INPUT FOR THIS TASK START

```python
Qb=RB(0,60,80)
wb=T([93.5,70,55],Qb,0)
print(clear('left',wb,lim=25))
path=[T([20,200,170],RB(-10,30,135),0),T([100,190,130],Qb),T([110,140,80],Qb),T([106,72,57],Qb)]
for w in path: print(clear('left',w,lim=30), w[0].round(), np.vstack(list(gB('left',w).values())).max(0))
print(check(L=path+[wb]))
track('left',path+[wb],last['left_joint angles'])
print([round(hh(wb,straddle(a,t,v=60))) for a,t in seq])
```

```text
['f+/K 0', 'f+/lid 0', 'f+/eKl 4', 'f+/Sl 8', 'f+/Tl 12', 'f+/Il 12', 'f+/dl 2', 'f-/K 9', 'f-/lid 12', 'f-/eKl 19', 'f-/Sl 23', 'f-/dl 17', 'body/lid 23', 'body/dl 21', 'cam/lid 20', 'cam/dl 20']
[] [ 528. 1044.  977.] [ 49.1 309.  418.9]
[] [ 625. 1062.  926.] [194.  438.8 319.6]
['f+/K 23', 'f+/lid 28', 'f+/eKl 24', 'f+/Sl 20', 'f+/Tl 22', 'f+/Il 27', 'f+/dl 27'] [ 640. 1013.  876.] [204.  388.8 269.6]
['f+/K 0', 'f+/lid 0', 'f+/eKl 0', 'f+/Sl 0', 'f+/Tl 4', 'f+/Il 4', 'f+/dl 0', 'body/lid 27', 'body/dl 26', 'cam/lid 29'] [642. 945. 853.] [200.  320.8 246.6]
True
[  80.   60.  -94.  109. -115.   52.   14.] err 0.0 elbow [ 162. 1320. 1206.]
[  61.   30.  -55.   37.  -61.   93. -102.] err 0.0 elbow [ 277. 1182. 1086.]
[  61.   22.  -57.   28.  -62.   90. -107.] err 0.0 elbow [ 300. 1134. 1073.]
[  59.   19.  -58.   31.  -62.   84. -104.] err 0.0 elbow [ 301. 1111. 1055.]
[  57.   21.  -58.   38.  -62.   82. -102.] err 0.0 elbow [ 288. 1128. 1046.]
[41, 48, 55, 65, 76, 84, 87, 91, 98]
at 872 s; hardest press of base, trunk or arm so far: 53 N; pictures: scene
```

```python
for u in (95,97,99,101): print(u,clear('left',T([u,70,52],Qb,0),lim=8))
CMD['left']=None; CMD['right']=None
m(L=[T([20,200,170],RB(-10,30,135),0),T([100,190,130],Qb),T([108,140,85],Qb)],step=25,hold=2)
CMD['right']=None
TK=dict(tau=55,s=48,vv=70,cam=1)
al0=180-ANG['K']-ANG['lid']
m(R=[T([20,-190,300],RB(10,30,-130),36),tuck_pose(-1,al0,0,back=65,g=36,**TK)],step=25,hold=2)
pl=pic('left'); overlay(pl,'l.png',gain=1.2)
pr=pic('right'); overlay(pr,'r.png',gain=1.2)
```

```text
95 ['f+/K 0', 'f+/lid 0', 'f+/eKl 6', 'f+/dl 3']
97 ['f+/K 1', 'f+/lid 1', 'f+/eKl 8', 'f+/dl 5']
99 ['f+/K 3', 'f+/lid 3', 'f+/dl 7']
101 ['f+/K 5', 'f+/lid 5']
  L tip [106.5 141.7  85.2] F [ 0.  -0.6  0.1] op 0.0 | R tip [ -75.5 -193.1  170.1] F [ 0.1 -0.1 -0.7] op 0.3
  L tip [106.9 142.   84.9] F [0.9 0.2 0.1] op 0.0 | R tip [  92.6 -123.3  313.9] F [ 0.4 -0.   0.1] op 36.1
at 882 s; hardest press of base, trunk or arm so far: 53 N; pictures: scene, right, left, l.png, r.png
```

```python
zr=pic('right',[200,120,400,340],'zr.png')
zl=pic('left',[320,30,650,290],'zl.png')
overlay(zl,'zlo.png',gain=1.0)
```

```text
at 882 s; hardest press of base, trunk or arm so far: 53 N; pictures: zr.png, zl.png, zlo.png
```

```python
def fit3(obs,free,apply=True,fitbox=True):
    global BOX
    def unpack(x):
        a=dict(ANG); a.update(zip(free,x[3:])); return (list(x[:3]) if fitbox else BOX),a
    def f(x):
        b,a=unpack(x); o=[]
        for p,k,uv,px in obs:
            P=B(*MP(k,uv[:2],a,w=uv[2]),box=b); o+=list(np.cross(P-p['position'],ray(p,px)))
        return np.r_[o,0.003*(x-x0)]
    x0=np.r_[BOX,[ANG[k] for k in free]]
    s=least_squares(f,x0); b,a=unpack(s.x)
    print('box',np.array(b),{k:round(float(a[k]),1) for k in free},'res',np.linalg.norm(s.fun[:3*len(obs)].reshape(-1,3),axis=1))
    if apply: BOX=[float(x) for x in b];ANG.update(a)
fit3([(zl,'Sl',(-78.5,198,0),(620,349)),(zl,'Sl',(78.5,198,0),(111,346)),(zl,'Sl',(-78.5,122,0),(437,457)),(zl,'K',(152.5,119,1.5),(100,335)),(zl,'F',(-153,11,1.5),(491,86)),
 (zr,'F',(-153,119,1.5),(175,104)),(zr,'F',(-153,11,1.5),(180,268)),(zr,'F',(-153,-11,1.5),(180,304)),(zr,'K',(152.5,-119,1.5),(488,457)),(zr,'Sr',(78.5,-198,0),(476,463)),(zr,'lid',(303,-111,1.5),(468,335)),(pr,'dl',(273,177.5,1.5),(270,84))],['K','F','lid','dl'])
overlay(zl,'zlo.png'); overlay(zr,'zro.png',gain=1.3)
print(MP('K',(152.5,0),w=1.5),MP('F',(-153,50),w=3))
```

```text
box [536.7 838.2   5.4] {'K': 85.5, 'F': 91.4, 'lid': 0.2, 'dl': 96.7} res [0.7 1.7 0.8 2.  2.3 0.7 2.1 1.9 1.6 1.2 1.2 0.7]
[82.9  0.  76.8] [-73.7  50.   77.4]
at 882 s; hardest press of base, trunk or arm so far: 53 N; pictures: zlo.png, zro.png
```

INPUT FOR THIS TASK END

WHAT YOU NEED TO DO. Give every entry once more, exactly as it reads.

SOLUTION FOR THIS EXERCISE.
```python
Qb=RB(0,60,80)
wb=T([93.5,70,55],Qb,0)
print(clear('left',wb,lim=25))
path=[T([20,200,170],RB(-10,30,135),0),T([100,190,130],Qb),T([110,140,80],Qb),T([106,72,57],Qb)]
for w in path: print(clear('left',w,lim=30), w[0].round(), np.vstack(list(gB('left',w).values())).max(0))
print(check(L=path+[wb]))
track('left',path+[wb],last['left_joint angles'])
print([round(hh(wb,straddle(a,t,v=60))) for a,t in seq])
```

```text
['f+/K 0', 'f+/lid 0', 'f+/eKl 4', 'f+/Sl 8', 'f+/Tl 12', 'f+/Il 12', 'f+/dl 2', 'f-/K 9', 'f-/lid 12', 'f-/eKl 19', 'f-/Sl 23', 'f-/dl 17', 'body/lid 23', 'body/dl 21', 'cam/lid 20', 'cam/dl 20']
[] [ 528. 1044.  977.] [ 49.1 309.  418.9]
[] [ 625. 1062.  926.] [194.  438.8 319.6]
['f+/K 23', 'f+/lid 28', 'f+/eKl 24', 'f+/Sl 20', 'f+/Tl 22', 'f+/Il 27', 'f+/dl 27'] [ 640. 1013.  876.] [204.  388.8 269.6]
['f+/K 0', 'f+/lid 0', 'f+/eKl 0', 'f+/Sl 0', 'f+/Tl 4', 'f+/Il 4', 'f+/dl 0', 'body/lid 27', 'body/dl 26', 'cam/lid 29'] [642. 945. 853.] [200.  320.8 246.6]
True
[  80.   60.  -94.  109. -115.   52.   14.] err 0.0 elbow [ 162. 1320. 1206.]
[  61.   30.  -55.   37.  -61.   93. -102.] err 0.0 elbow [ 277. 1182. 1086.]
[  61.   22.  -57.   28.  -62.   90. -107.] err 0.0 elbow [ 300. 1134. 1073.]
[  59.   19.  -58.   31.  -62.   84. -104.] err 0.0 elbow [ 301. 1111. 1055.]
[  57.   21.  -58.   38.  -62.   82. -102.] err 0.0 elbow [ 288. 1128. 1046.]
[41, 48, 55, 65, 76, 84, 87, 91, 98]
at 872 s; hardest press of base, trunk or arm so far: 53 N; pictures: scene
```

```python
for u in (95,97,99,101): print(u,clear('left',T([u,70,52],Qb,0),lim=8))
CMD['left']=None; CMD['right']=None
m(L=[T([20,200,170],RB(-10,30,135),0),T([100,190,130],Qb),T([108,140,85],Qb)],step=25,hold=2)
CMD['right']=None
TK=dict(tau=55,s=48,vv=70,cam=1)
al0=180-ANG['K']-ANG['lid']
m(R=[T([20,-190,300],RB(10,30,-130),36),tuck_pose(-1,al0,0,back=65,g=36,**TK)],step=25,hold=2)
pl=pic('left'); overlay(pl,'l.png',gain=1.2)
pr=pic('right'); overlay(pr,'r.png',gain=1.2)
```

```text
95 ['f+/K 0', 'f+/lid 0', 'f+/eKl 6', 'f+/dl 3']
97 ['f+/K 1', 'f+/lid 1', 'f+/eKl 8', 'f+/dl 5']
99 ['f+/K 3', 'f+/lid 3', 'f+/dl 7']
101 ['f+/K 5', 'f+/lid 5']
  L tip [106.5 141.7  85.2] F [ 0.  -0.6  0.1] op 0.0 | R tip [ -75.5 -193.1  170.1] F [ 0.1 -0.1 -0.7] op 0.3
  L tip [106.9 142.   84.9] F [0.9 0.2 0.1] op 0.0 | R tip [  92.6 -123.3  313.9] F [ 0.4 -0.   0.1] op 36.1
at 882 s; hardest press of base, trunk or arm so far: 53 N; pictures: scene, right, left, l.png, r.png
```

```python
zr=pic('right',[200,120,400,340],'zr.png')
zl=pic('left',[320,30,650,290],'zl.png')
overlay(zl,'zlo.png',gain=1.0)
```

```text
at 882 s; hardest press of base, trunk or arm so far: 53 N; pictures: zr.png, zl.png, zlo.png
```

```python
def fit3(obs,free,apply=True,fitbox=True):
    global BOX
    def unpack(x):
        a=dict(ANG); a.update(zip(free,x[3:])); return (list(x[:3]) if fitbox else BOX),a
    def f(x):
        b,a=unpack(x); o=[]
        for p,k,uv,px in obs:
            P=B(*MP(k,uv[:2],a,w=uv[2]),box=b); o+=list(np.cross(P-p['position'],ray(p,px)))
        return np.r_[o,0.003*(x-x0)]
    x0=np.r_[BOX,[ANG[k] for k in free]]
    s=least_squares(f,x0); b,a=unpack(s.x)
    print('box',np.array(b),{k:round(float(a[k]),1) for k in free},'res',np.linalg.norm(s.fun[:3*len(obs)].reshape(-1,3),axis=1))
    if apply: BOX=[float(x) for x in b];ANG.update(a)
fit3([(zl,'Sl',(-78.5,198,0),(620,349)),(zl,'Sl',(78.5,198,0),(111,346)),(zl,'Sl',(-78.5,122,0),(437,457)),(zl,'K',(152.5,119,1.5),(100,335)),(zl,'F',(-153,11,1.5),(491,86)),
 (zr,'F',(-153,119,1.5),(175,104)),(zr,'F',(-153,11,1.5),(180,268)),(zr,'F',(-153,-11,1.5),(180,304)),(zr,'K',(152.5,-119,1.5),(488,457)),(zr,'Sr',(78.5,-198,0),(476,463)),(zr,'lid',(303,-111,1.5),(468,335)),(pr,'dl',(273,177.5,1.5),(270,84))],['K','F','lid','dl'])
overlay(zl,'zlo.png'); overlay(zr,'zro.png',gain=1.3)
print(MP('K',(152.5,0),w=1.5),MP('F',(-153,50),w=3))
```

```text
box [536.7 838.2   5.4] {'K': 85.5, 'F': 91.4, 'lid': 0.2, 'dl': 96.7} res [0.7 1.7 0.8 2.  2.3 0.7 2.1 1.9 1.6 1.2 1.2 0.7]
[82.9  0.  76.8] [-73.7  50.   77.4]
at 882 s; hardest press of base, trunk or arm so far: 53 N; pictures: zlo.png, zro.png
```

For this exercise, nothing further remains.